Harrington knows that if employers and staff were able to afford 25% contributions, we would still be accruing DB benefits.


Setting realistic savings targets

What Harrington actually says to City wire is very revealing and very good.

‘It is very clear to me that, for people starting work today, that has to be their objective….. every day I think of that figure [£200,000 to £250,000] in the morning and it is not a bad way of trying to decide policies’

We cannot go on thinking that having a DC pot of around £35,000 is going to make a  material difference to people’s standard of living in retirement. If DB schemes hold up to £400,000 to pay £10,000 pa , we need to think of £250,000 as a low side pot value to boos incomes by £10k.

Harrington is showing us that we need to think of our pension pot , rather as we do the value of our house.

Every little helps; pension governance give that little extra.

Clearly 8% of band earnings (£6-45k) is not going to get this type of pot – at least if your’re someone   on average earnings. “Average earners” are going to have to save more through greater earnings, a greater proportion of earnings saved or by vastly increasing the efficiency of the savings mechanism.

Increasing national wages is something we have been pretty poor at over the past ten years, a national workplace savings habit is in its infancy, perhaps the easiest win is to focus on the savings vehicles. Bringing overall costs down, driving the real returns up and ensuring that people are invested in assets that can grow in real terms – are the easy wins.

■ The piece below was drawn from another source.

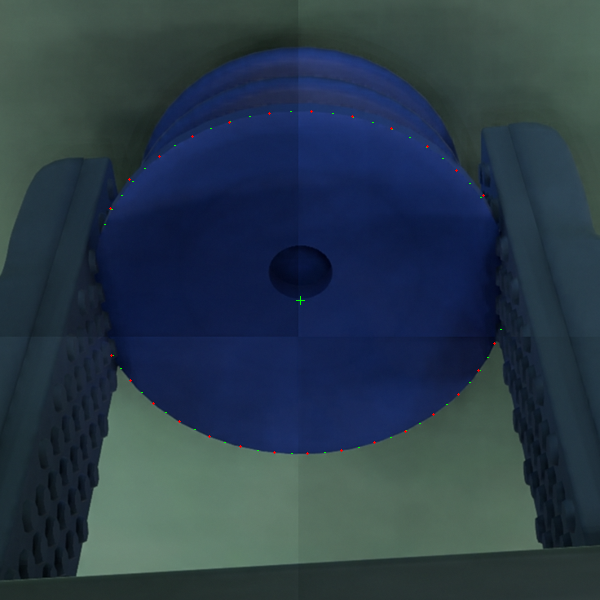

We are used to hearing insurers talking about the need to save more, I want insurers to be able to show they are making those savings work harder. The job of the IGC is to make sure people get the maximum value for money from their savings products. That is why they are so important. We are now only a few weeks till they start reporting on what has happened to our  savings over the past year. I am waiting!

Harrington needs to make pension governance a high priority, it is something he can do something about.

The little the Minister can do

Harrington is a businessman, he is practical and realistic. This is a £250,000 problem and it isn’t going to be solved easily. The next step in getting to £250k is for people to absorb the increases in AE saving (1 to 5% of that band), over the next few years.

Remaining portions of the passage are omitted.